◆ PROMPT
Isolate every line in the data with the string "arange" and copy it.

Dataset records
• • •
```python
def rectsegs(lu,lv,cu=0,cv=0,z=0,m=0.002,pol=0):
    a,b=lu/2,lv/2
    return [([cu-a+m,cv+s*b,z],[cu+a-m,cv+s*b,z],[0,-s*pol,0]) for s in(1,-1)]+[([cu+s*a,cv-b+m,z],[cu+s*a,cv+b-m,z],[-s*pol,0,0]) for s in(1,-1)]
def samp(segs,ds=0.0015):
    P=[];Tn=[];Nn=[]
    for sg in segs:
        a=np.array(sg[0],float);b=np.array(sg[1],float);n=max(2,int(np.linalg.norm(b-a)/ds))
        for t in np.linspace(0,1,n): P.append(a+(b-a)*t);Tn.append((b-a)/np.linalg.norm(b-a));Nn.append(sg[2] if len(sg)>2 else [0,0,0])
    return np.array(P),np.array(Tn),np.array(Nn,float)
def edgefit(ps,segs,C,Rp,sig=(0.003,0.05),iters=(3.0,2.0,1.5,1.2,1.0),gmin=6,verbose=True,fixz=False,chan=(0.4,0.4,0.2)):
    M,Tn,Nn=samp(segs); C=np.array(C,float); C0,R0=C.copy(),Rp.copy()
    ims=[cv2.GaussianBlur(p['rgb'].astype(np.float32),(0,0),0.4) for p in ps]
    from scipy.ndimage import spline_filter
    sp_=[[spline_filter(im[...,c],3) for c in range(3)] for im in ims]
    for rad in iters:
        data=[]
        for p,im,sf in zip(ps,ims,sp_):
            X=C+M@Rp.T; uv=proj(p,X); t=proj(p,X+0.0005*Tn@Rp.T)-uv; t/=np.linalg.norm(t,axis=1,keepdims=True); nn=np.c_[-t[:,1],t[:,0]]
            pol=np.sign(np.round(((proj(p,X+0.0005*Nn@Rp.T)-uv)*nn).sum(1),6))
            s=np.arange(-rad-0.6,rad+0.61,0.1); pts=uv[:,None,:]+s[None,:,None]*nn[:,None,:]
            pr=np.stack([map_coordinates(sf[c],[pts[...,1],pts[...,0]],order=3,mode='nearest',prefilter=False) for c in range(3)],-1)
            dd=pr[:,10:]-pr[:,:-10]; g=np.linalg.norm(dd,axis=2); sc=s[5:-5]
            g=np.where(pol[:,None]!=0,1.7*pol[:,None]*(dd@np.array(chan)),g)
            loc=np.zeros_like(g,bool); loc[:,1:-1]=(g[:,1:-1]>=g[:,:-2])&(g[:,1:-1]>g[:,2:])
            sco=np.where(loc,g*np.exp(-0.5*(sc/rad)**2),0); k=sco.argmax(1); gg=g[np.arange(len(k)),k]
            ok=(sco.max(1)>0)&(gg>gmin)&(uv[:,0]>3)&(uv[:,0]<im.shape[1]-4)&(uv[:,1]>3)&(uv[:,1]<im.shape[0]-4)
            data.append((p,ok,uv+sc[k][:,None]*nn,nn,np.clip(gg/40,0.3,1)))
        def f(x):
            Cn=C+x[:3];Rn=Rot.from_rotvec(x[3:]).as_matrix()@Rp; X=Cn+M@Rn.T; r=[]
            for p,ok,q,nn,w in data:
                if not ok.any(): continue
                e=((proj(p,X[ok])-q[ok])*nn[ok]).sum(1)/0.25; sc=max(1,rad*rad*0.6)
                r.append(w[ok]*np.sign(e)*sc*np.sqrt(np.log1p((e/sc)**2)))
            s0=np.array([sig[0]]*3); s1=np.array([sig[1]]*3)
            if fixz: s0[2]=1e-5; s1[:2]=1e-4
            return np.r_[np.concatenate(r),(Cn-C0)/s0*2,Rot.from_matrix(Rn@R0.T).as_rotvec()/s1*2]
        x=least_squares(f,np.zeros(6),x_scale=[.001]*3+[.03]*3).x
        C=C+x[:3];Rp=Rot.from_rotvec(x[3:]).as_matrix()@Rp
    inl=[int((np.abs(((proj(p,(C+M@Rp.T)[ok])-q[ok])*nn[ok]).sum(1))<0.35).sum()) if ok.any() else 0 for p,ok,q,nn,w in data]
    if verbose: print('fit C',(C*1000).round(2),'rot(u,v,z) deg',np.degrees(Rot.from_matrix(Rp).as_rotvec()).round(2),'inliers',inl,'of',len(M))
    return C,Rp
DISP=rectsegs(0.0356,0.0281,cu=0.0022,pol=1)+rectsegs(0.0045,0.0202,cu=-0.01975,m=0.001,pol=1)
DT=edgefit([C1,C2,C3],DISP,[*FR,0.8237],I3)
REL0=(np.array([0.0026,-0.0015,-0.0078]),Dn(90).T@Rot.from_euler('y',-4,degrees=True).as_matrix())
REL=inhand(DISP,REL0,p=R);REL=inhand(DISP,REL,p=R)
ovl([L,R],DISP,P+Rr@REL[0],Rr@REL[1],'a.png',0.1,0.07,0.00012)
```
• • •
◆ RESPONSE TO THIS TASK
            s=np.arange(-rad-0.6,rad+0.61,0.1); pts=uv[:,None,:]+s[None,:,None]*nn[:,None,:]
            sco=np.where(loc,g*np.exp(-0.5*(sc/rad)**2),0); k=sco.argmax(1); gg=g[np.arange(len(k)),k]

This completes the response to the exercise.